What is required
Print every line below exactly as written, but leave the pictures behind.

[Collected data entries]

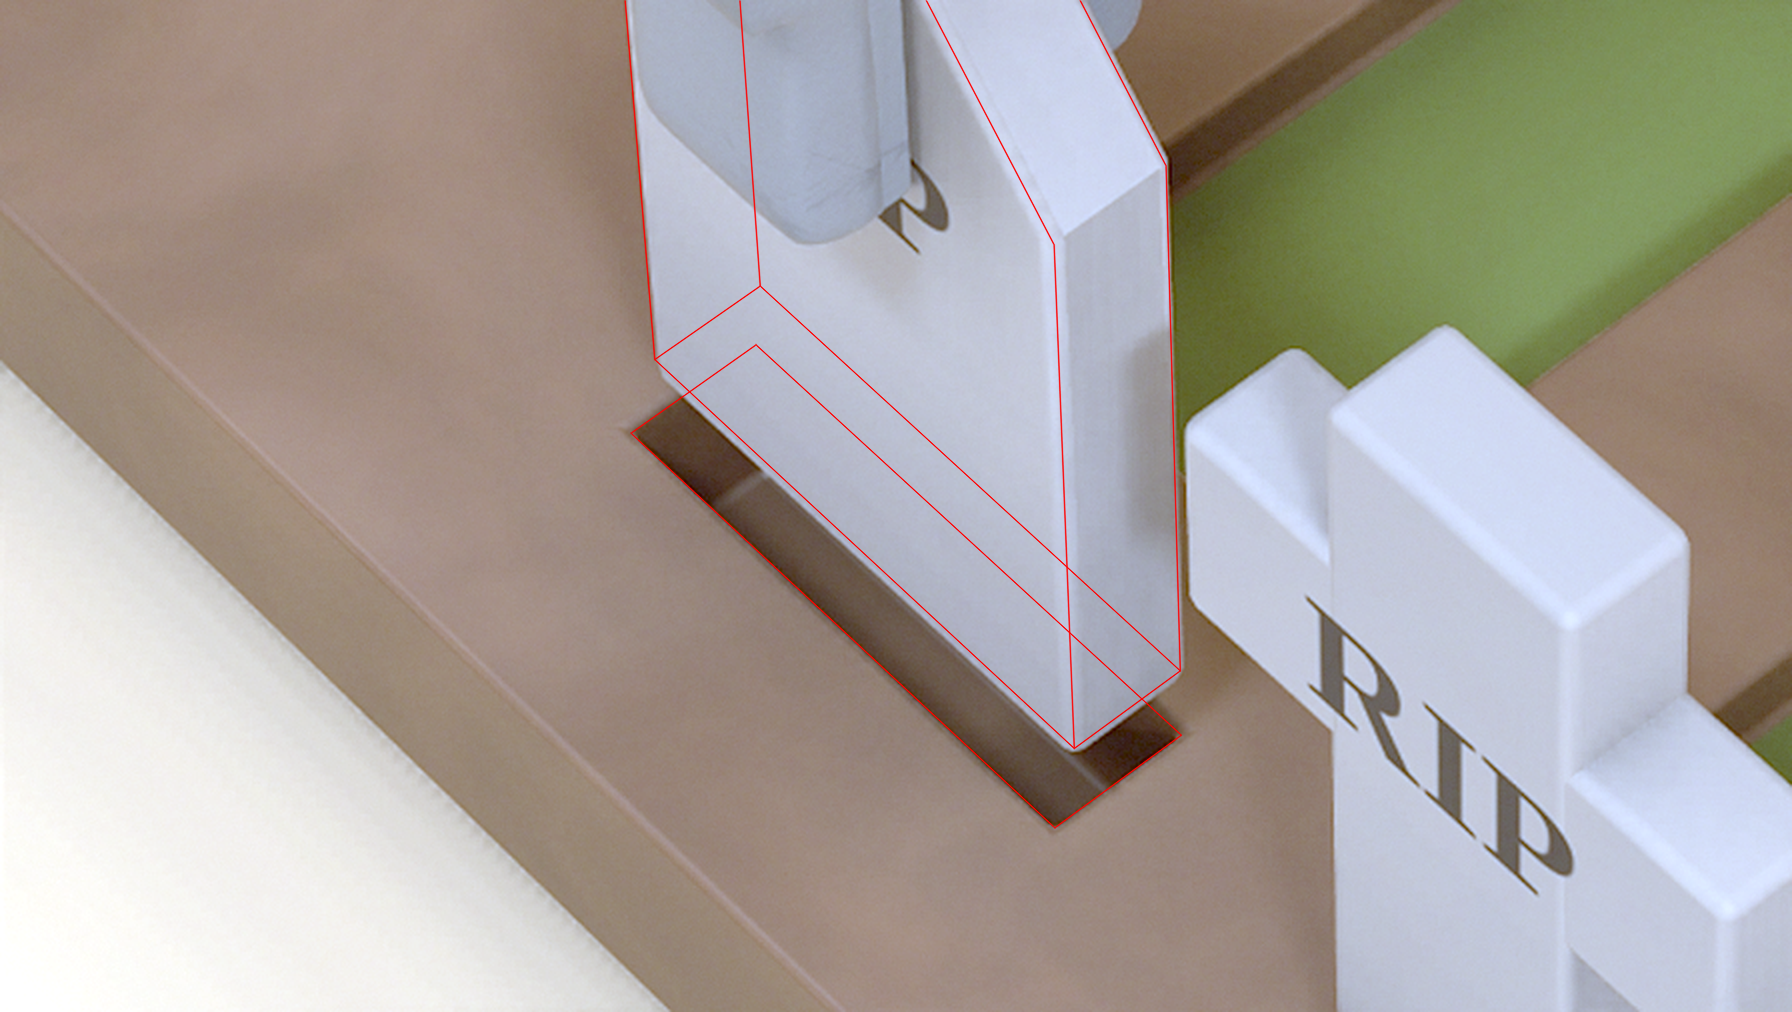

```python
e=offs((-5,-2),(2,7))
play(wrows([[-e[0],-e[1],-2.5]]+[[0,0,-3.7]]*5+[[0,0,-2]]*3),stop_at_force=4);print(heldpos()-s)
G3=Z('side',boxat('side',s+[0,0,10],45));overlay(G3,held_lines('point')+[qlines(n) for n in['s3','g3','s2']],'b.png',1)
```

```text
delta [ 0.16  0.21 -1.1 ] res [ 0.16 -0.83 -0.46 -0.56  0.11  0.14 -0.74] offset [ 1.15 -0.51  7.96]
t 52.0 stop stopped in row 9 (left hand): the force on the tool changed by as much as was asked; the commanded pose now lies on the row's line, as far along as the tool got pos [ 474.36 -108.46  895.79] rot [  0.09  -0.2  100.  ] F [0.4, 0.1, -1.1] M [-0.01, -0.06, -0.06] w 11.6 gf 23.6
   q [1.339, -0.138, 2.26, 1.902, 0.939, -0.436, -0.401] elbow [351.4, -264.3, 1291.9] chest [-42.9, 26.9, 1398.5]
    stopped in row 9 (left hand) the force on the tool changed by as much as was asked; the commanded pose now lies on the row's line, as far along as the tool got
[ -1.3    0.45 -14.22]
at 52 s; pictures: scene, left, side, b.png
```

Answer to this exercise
```python
e=offs((-5,-2),(2,7))
play(wrows([[-e[0],-e[1],-2.5]]+[[0,0,-3.7]]*5+[[0,0,-2]]*3),stop_at_force=4);print(heldpos()-s)
G3=Z('side',boxat('side',s+[0,0,10],45));overlay(G3,held_lines('point')+[qlines(n) for n in['s3','g3','s2']],'b.png',1)
```

```text
delta [ 0.16  0.21 -1.1 ] res [ 0.16 -0.83 -0.46 -0.56  0.11  0.14 -0.74] offset [ 1.15 -0.51  7.96]
t 52.0 stop stopped in row 9 (left hand): the force on the tool changed by as much as was asked; the commanded pose now lies on the row's line, as far along as the tool got pos [ 474.36 -108.46  895.79] rot [  0.09  -0.2  100.  ] F [0.4, 0.1, -1.1] M [-0.01, -0.06, -0.06] w 11.6 gf 23.6
   q [1.339, -0.138, 2.26, 1.902, 0.939, -0.436, -0.401] elbow [351.4, -264.3, 1291.9] chest [-42.9, 26.9, 1398.5]
    stopped in row 9 (left hand) the force on the tool changed by as much as was asked; the commanded pose now lies on the row's line, as far along as the tool got
[ -1.3    0.45 -14.22]
at 52 s; pictures: scene, left, side, b.png
```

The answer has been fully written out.